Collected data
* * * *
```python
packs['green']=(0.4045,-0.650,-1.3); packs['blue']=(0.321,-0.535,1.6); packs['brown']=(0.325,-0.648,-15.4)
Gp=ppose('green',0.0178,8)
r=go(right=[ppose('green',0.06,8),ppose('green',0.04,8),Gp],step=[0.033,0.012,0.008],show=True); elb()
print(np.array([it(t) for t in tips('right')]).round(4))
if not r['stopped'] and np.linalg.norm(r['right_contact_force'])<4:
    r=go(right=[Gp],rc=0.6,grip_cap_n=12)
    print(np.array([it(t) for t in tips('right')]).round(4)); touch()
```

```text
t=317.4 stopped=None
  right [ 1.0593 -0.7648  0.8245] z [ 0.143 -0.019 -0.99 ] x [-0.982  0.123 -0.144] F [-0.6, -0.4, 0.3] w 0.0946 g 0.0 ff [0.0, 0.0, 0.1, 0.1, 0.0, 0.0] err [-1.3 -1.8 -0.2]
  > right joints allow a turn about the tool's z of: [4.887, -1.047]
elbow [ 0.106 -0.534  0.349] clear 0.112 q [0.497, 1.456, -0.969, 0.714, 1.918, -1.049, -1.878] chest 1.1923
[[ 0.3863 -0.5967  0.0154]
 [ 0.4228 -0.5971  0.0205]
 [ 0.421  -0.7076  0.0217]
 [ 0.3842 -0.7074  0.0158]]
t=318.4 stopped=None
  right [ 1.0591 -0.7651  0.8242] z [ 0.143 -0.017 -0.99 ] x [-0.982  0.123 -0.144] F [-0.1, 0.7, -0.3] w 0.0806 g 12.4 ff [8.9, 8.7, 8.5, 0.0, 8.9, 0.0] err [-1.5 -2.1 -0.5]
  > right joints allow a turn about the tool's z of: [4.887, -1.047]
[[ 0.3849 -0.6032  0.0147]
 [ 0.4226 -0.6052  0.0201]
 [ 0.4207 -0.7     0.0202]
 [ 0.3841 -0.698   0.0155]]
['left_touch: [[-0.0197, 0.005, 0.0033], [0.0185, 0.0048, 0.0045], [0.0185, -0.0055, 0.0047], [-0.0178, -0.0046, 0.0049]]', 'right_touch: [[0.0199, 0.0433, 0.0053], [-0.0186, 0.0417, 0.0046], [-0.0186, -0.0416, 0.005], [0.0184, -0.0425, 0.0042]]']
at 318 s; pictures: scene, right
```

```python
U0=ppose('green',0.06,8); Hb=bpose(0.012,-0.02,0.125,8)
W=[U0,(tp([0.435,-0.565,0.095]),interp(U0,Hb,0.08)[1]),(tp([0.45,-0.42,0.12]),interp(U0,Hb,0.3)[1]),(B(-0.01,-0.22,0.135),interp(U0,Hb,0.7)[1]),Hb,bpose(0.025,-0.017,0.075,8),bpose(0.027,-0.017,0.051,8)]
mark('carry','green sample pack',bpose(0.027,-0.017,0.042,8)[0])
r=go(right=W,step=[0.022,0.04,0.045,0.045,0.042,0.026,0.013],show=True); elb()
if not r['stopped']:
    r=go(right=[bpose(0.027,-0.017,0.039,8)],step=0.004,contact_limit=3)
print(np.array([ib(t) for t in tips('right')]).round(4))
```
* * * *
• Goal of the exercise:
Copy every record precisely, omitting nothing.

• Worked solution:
```python
packs['green']=(0.4045,-0.650,-1.3); packs['blue']=(0.321,-0.535,1.6); packs['brown']=(0.325,-0.648,-15.4)
Gp=ppose('green',0.0178,8)
r=go(right=[ppose('green',0.06,8),ppose('green',0.04,8),Gp],step=[0.033,0.012,0.008],show=True); elb()
print(np.array([it(t) for t in tips('right')]).round(4))
if not r['stopped'] and np.linalg.norm(r['right_contact_force'])<4:
    r=go(right=[Gp],rc=0.6,grip_cap_n=12)
    print(np.array([it(t) for t in tips('right')]).round(4)); touch()
```

```text
t=317.4 stopped=None
  right [ 1.0593 -0.7648  0.8245] z [ 0.143 -0.019 -0.99 ] x [-0.982  0.123 -0.144] F [-0.6, -0.4, 0.3] w 0.0946 g 0.0 ff [0.0, 0.0, 0.1, 0.1, 0.0, 0.0] err [-1.3 -1.8 -0.2]
  > right joints allow a turn about the tool's z of: [4.887, -1.047]
elbow [ 0.106 -0.534  0.349] clear 0.112 q [0.497, 1.456, -0.969, 0.714, 1.918, -1.049, -1.878] chest 1.1923
[[ 0.3863 -0.5967  0.0154]
 [ 0.4228 -0.5971  0.0205]
 [ 0.421  -0.7076  0.0217]
 [ 0.3842 -0.7074  0.0158]]
t=318.4 stopped=None
  right [ 1.0591 -0.7651  0.8242] z [ 0.143 -0.017 -0.99 ] x [-0.982  0.123 -0.144] F [-0.1, 0.7, -0.3] w 0.0806 g 12.4 ff [8.9, 8.7, 8.5, 0.0, 8.9, 0.0] err [-1.5 -2.1 -0.5]
  > right joints allow a turn about the tool's z of: [4.887, -1.047]
[[ 0.3849 -0.6032  0.0147]
 [ 0.4226 -0.6052  0.0201]
 [ 0.4207 -0.7     0.0202]
 [ 0.3841 -0.698   0.0155]]
['left_touch: [[-0.0197, 0.005, 0.0033], [0.0185, 0.0048, 0.0045], [0.0185, -0.0055, 0.0047], [-0.0178, -0.0046, 0.0049]]', 'right_touch: [[0.0199, 0.0433, 0.0053], [-0.0186, 0.0417, 0.0046], [-0.0186, -0.0416, 0.005], [0.0184, -0.0425, 0.0042]]']
at 318 s; pictures: scene, right
```

```python
U0=ppose('green',0.06,8); Hb=bpose(0.012,-0.02,0.125,8)
W=[U0,(tp([0.435,-0.565,0.095]),interp(U0,Hb,0.08)[1]),(tp([0.45,-0.42,0.12]),interp(U0,Hb,0.3)[1]),(B(-0.01,-0.22,0.135),interp(U0,Hb,0.7)[1]),Hb,bpose(0.025,-0.017,0.075,8),bpose(0.027,-0.017,0.051,8)]
mark('carry','green sample pack',bpose(0.027,-0.017,0.042,8)[0])
r=go(right=W,step=[0.022,0.04,0.045,0.045,0.042,0.026,0.013],show=True); elb()
if not r['stopped']:
    r=go(right=[bpose(0.027,-0.017,0.039,8)],step=0.004,contact_limit=3)
print(np.array([ib(t) for t in tips('right')]).round(4))
```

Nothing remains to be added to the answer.